The current scam about “grants” actually first popped up last year according to facebook. It is just a variation on the theme of stealing your identity (see, www.facebook.com/scamdb). The message that Chief Braathen got is not unique. Your new “friend” simply went to a facebook page with public information including your name as their “friend” and warm, fuzzy personal photos which you have already “liked”. They then set up their own bogus facebook page including those photos, etc. So, after you “friend” your new friend when they contact you the first time, the message you get back will start off with a few lines about the weather, the new job, the kids and the warm fuzzy stuff. Then, something like this: “OK, have you heard about the good news yet? No? I was just wondering if you have heard about the 2014 empowerment program in conjunction with facebook and the federal government to help…” The thief will then claim that they got their “grant” and, saw your name on the list of eligible recipients too. That’s why they found you on facebook. They then provide contact information for an “agent of the federal government” or a “representative of facebook” to contact to sign up. A facebook contact link is then touted as the best way to make contact the agent with “a private message”.
In response to your private message request, you will get a friendly reply from this “agent” complete with an electronic form to fill out to receive your grant. The form will request your name, address, city, state, zip code, date of birth, marital status, e-mail address, telephone number, occupation, gender, and bank account information; as well as, your request to get more information about your eligibility. You know, everything a thief needs to hack into your e-mail, computer, passwords, bank accounts, credit cards, etc. The watchword here is simple. If you get a computer (or any electronic) message, remember, you don’t really know from whom you got it. You only know that they “say” they are who they claim to be. And, in this life, if someone promises to give you something for nothing…nothing in life is free. Particularly, in this economy. So, it is a scam until conclusively proven otherwise.
If you have any doubts about a new “friend”, remember, these thieves are operating on your naive trust. So, ask them to provide personal information about your old relationship. Since they have never known you, they are not going to be able to provide it. Also, Google the information they provided by the new “friend” about this federal/private giveaway program. I did this about Chief Braathen’s information and, since the odds are you aren’t the first potential victim, you’ll find out quick enough about the scam. Call this old “friend” if you still have their number. And, frankly, never transmit your personal identity information over facebook or the Internet. That’s why, if a website will not use PayPal, I don’t do business with them. And, I am also a personal advocate of Lifelock. Last year when I bought my new car, Lifelock actually called me at the dealership in Bismarck, while the manager was running my credit information to verify who I was, to warn me that the process was taking place in real time. Fifteen bucks a month is cheap to protect my personal information in comparison to the hours it’s going to take to fix an identity theft.

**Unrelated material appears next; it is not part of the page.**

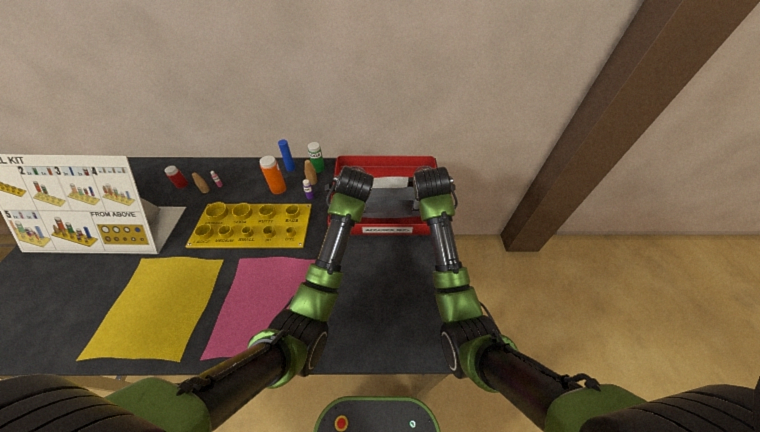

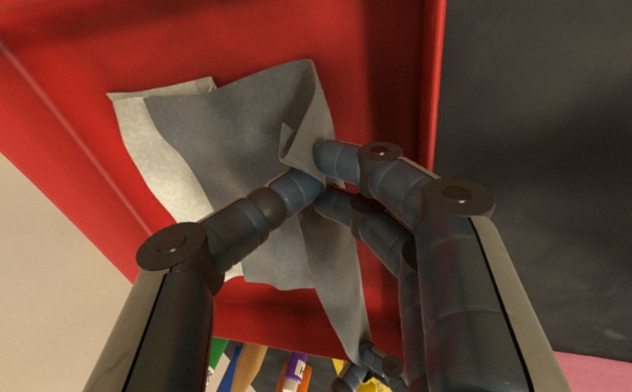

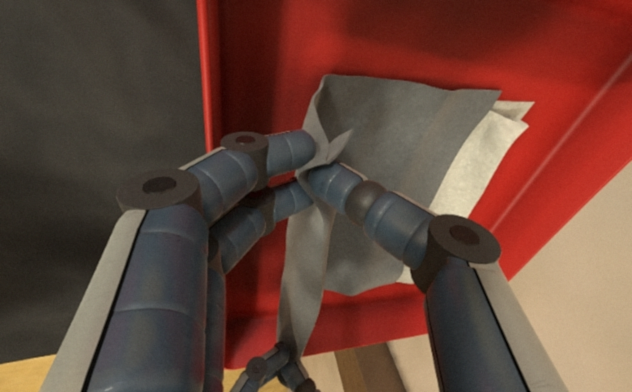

I also receive weekly emails from my old friends at Ft. Leonard Wood in Missouri warning of these attacks from areas of the world where there are no restrictions or lax government regulation–China, Nigeria, and Indonesia. One particularly repulsive scam was stealing photos of American soldiers to use as part of this nonsense. In North Dakota, as we have previously reported in the Dunn County Law Enforcement Newsletter (9-13-2014, 12th edition), identity theft is a crime and, may even be a class C felony. Unfortunately, this type of theft is usually from outside Dunn County, so, all our office can advise you to do is report the matter to facebook or whoever the forum sponsor is where you were contacted. Then, if you already have been a victim of identity theft, make a police report to the appropriate agency, contact your credit card companies and your bank(s). And, finally, it’s always smart to also contact the three major credit-reporting bureaus to try and protect your credit rating — Equifax (1-888-766-0008), Experian (1-888-397-3742) and TransUnion (1-800-916-8800).